Fuck misunderstandings. I swear they are the root of all relationship problems. EVER. I had to find Troye, and I have to explain to him what happened. He hates me right now, and I can't have the guy of my dreams hating me. Some way somehow I'll prove to him how much he means to, that for me, he's the only one who exists. That Marcus couldn't even begin to compare.

I took off after Troye and got to Scotland. After some vigorous stalking and a word through my sources I found his aunt, whom I visited as soon as I landed. She told m that Troye was a short way away, visiting an old friend who was in town, and she gave me the address to the hotel. There was no taxi service, but the hotel wasn't too far away, so I ran. I ran as fast as my little legs could carry me, and I became grateful of my recent jogging habits.
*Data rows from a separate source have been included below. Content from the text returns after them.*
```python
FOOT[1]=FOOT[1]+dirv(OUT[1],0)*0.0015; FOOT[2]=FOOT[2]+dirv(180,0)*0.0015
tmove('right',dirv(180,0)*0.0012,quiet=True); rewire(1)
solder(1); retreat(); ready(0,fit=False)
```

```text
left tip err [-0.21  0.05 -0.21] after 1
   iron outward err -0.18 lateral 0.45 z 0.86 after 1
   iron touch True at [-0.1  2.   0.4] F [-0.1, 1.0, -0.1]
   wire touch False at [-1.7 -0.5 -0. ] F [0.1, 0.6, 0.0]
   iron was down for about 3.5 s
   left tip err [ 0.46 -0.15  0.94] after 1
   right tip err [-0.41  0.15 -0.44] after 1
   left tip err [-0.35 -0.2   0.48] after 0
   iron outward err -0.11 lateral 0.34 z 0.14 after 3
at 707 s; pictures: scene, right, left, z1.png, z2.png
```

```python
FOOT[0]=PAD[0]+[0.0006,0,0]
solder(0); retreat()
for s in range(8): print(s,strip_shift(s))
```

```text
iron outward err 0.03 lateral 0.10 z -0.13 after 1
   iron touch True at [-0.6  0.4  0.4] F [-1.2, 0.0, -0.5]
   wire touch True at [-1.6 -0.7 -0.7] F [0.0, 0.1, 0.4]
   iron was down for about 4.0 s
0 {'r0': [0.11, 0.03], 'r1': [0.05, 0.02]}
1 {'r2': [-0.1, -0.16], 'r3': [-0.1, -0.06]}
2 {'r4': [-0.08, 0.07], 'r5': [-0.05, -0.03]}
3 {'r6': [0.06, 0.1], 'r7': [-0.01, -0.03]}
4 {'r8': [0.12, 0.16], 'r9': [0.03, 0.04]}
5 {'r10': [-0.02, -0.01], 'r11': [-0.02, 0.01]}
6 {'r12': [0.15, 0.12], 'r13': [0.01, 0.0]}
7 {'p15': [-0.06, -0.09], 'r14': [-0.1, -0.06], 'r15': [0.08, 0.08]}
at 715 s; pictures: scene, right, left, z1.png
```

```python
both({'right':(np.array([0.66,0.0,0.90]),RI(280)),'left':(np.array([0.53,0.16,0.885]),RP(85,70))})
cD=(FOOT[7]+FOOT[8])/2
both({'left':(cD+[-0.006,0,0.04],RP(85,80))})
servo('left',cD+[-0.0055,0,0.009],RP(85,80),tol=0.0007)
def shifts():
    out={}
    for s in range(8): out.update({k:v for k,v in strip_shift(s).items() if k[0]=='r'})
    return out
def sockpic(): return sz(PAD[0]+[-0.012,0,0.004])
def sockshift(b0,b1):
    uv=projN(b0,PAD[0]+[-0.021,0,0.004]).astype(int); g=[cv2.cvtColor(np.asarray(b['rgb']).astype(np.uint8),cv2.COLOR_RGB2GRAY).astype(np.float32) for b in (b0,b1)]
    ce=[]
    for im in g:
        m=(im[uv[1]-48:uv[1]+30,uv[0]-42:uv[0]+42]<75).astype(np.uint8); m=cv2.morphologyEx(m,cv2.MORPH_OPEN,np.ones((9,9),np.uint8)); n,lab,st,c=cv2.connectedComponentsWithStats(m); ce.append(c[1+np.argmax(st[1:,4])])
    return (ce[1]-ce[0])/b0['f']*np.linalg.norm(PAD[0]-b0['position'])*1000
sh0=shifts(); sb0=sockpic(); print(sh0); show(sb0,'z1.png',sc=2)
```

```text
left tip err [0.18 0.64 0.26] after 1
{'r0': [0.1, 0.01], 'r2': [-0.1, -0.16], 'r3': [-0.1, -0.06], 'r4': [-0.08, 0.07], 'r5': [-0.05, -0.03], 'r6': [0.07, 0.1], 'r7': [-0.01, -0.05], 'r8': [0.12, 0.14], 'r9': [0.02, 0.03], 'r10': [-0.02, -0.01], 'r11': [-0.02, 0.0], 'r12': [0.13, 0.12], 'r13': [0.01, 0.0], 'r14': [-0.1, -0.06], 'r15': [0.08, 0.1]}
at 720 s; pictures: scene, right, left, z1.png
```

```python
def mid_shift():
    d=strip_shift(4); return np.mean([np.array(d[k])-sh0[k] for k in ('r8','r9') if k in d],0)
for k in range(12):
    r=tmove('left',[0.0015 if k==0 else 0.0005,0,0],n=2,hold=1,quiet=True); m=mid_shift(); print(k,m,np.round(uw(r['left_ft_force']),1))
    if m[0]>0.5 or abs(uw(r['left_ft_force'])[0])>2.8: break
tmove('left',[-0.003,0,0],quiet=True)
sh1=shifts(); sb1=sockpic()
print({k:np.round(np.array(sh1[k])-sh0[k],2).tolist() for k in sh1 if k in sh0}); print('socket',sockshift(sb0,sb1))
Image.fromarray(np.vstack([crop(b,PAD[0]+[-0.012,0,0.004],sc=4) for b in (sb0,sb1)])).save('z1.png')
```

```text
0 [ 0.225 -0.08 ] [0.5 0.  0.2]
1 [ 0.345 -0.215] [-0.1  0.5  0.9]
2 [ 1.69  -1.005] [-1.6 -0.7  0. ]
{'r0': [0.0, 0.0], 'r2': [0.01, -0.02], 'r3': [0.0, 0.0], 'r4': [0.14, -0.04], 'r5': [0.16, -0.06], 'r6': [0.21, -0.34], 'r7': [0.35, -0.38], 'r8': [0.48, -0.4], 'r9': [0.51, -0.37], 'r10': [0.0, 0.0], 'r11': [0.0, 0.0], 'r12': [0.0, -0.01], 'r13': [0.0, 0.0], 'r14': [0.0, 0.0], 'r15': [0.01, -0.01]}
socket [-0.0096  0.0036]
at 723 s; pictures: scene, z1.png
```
I pushed through the hotel doors, exhausted and panting, yet relieved that I'd finally arrived. I quickly looked over the lobby, and it was empty except for the receptionist, whom I approached. As I leaned onto the reception desk ans was about to ask if she'd seen Troye around, I aw a familiar head of hair lug down the stairs by the elevator. He walked a few more paces and looked up, thus locking his heavenly gaze with my own.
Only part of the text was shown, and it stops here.